Although he was not totally responsible.

It had felt as though every customer who walked into the deli that afternoon had some urgent and important question about the provenance of the salami they were buying, or the secret ingredients that made her patisserie and ready meals so special.

She loved every one of the regulars who had been coming to Brannigans week in, week out, for weeks, months or years.

It was such a thrill to join in the busy chatter of the customers who gathered to taste and talk in appreciation of her food and she wouldn’t want it any other way. Busy, busy, busy.

But on the not so plus side, she was working every hour of the day to make the deli a success and it was well after five before she had escaped with her precious cargo.

She’d allowed just enough time to catch the bus before the six o’clock deadline. Okay, yes, it was rather unusual for a chef to deliver catering-sized packs of gnocchi and fresh wild mushroom sauce by public transport, but this was London on a cold wet January evening. She could either walk it, or catch the bus. Taxis were a luxury she could ill afford, and with this rush-hour traffic?

She had missed her bus. And was now officially and undeniably late for her delivery to Patrick at the Dog and Duck.

Patrick served a lot of food between six and seven in the evening and she could still make it before he sent out a search party. It wasn’t her fault that the customers at the hippest gastro pub in town adored her food. Or what they believed was Patrick’s food. He had tripled his order, and she needed that business. Especially now.

Dragging her gaze away from the bookshop window, Bunty dodged and dived along the busy pavements, trying to make up for lost time. The grey January drizzle had turned into sleet and beneath her padded jacket her T-shirt had begun to stick to her skin. She tried not to think about what was happening to her hair.

Had she ever looked like those glossy girls? And where had the last ten years gone?

Apart from the years spent at catering school, training as a restaurant chef, and then looking after her sick mother while running a deli, of course.

Apart from that.

She was still trying to come up with some explanation for her current state of grunginess when a cab cut her off as she tried to cross the street. Both of her hands were occupied with food containers, and the sauce almost ended up on the road as she swerved to avoid splattering the contents.

Luckily for her, Patrick was standing at the door chalking up the menu on a blackboard, and ran forward to take the bags from her. Homemade gnocchi was the first item on the board.

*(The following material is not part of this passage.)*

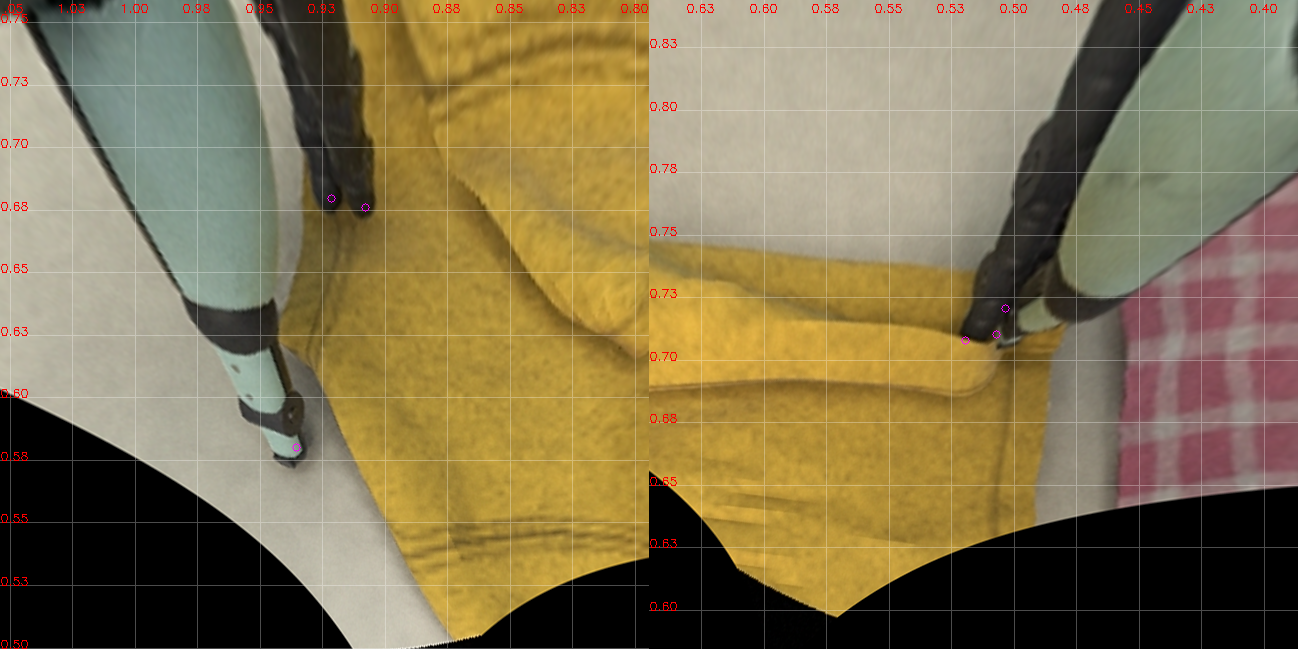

‘You’re cutting it a bit fine, sweetheart. Ten minutes later, and my little Italian treat would have been off the menu.’

‘Ten yards later, and you would have been scraping your treats and me off the front of that taxi.’ She leant forward, stood on tiptoe and kissed her old boyfriend lightly on the cheek and smiled. ‘You know you love me.’

The tall, handsome, stubbly Irishman nodded a couple of times. ‘True, but I’d love you more if you came back to work for me. A couple of nights a week? One night? I need you, babe. And you must have missed me!’ His eyebrows lifted a couple of times above the smile.

‘Tempting. But I think you only want me for my food.’

He swiped his hand across his thigh. ‘Drat. You saw through my evil plan. In that case I need to double up the ravioli and all the antipasti for the lunch crew. I’ll send one of the lads around tomorrow and pick it up.’

‘No problem. And since you love me, you get first look at some new meals I’ve been working on.’

Her mobile phone rang and cut short her stab at optimism. Bunty flipped open the cover. ‘Pronto?

‘It’s me,’ Alex said. ‘We have a problem.’

‘Really,’ Bunty said, pulling a printed menu from her pocket, telephone lodged between her neck and shoulder. ‘Surely not. I thought you’d be out partying by now. Let me guess, you picked up a hunky date at the airport and have decided to bail on me?’

‘You should be back by now. At this rate you are going to be late for your own birthday party,’ Alex said with a high-pitched laugh and Bunty stopped, taken aback by the tone in her best friend’s voice. Alex McGee was an industrial chemist who travelled the world auditing production plants. She did stress for a living.

Bunty could hear the urgency in her friend’s voice as she turned to pass the menu across to Patrick.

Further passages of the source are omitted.